Хан не бежал из-под Москвы — он уходил гордый и спокойный: он сломил надменность Иоанна, сжёг Москву, чего же еще надо? Правда, его воинам не пришлось попользоваться богатой добычей, которую они ожидали найти в Москве — этого не позволил сделать огонь, но что же? Они найдут ее на юге Руси: там добычи непочатый угол!
Так думал Давлет-Гирей и радостным взглядом оглядывал свое войско, из которого, шутка сказать, не потерял почти что ни одного человека.

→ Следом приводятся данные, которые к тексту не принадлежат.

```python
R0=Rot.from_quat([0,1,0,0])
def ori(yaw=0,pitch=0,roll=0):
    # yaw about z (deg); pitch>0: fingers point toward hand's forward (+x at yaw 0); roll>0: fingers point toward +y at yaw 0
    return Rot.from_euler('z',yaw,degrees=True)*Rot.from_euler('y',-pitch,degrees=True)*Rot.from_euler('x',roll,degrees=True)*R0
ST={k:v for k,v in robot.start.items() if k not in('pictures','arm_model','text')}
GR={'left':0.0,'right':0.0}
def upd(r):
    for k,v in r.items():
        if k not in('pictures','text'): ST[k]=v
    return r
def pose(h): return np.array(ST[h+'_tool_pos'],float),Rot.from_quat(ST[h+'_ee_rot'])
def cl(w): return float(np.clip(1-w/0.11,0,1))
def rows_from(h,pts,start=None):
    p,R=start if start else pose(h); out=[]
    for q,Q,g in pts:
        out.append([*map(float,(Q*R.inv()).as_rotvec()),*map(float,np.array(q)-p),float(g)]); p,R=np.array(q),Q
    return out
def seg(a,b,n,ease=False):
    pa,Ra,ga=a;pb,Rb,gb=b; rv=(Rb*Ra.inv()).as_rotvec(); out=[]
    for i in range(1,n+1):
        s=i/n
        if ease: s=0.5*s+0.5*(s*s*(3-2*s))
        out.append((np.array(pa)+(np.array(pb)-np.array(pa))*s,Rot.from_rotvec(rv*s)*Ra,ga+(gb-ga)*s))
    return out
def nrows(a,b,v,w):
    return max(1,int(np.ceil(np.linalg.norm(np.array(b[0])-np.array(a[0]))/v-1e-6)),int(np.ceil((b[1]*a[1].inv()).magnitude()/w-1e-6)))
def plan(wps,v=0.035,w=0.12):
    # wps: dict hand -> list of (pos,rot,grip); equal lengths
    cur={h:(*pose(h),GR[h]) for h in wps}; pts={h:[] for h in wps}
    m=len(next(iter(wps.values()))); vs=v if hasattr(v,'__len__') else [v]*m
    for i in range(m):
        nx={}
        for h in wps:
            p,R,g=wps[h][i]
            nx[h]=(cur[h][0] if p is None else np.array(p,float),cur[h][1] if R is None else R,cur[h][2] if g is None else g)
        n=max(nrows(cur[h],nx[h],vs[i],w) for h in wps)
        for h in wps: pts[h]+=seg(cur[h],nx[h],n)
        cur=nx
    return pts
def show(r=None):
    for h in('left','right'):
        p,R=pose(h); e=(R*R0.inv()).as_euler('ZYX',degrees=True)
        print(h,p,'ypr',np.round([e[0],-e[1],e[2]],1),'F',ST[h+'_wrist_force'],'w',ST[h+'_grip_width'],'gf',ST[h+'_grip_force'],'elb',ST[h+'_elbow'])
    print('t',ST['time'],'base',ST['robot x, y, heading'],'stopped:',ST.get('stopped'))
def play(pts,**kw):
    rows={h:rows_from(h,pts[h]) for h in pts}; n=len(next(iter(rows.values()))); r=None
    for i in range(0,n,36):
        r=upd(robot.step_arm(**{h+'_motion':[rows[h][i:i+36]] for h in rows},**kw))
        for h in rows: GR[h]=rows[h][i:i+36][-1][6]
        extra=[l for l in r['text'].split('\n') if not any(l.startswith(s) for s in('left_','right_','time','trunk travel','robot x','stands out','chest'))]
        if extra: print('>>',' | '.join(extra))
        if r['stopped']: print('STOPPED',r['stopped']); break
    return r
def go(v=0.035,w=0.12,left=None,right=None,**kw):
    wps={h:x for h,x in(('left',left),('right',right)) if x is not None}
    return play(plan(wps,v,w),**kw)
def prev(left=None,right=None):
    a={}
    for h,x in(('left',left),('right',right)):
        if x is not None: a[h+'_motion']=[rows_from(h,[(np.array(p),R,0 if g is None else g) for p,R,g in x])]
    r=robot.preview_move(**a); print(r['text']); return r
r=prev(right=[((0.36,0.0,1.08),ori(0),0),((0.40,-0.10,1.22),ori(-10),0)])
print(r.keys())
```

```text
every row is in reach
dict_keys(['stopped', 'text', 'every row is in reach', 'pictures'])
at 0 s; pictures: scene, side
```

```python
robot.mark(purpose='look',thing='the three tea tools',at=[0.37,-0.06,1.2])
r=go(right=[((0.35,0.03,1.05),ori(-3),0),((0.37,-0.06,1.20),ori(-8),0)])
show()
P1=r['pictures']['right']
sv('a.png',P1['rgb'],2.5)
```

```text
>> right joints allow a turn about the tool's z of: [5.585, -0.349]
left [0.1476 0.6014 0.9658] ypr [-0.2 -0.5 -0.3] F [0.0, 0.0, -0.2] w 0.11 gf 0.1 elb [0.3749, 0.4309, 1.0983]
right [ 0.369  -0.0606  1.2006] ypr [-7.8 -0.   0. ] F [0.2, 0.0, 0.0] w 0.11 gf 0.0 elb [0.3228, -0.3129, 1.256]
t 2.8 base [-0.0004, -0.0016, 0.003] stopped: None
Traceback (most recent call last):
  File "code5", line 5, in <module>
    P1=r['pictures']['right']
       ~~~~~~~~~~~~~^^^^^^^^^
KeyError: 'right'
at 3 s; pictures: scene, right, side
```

Весел, доволен хан, но далеко не так довольны его мурзы. Своими руками спалили добычу… Да какую! Разве найдешь где-нибудь, кроме Москвы, столько золота и серебра, как в ней, столько тканей неоценимых и диковин всякого рода? Нет! Уж где! И думать нечего! Хан обещает добычу… Будет она, будет, конечно, да какая?
Рабы-христиане, прекрасные жены урусов, табуны коней и другого скота — что все это в сравнении со спаленным в Москве богатством!
И сердито хмурят свои брови корыстные мурзы. Мрачны они, но всех, кажись, мрачнее ханский любимец, красавец мурза Алей-Бахмет.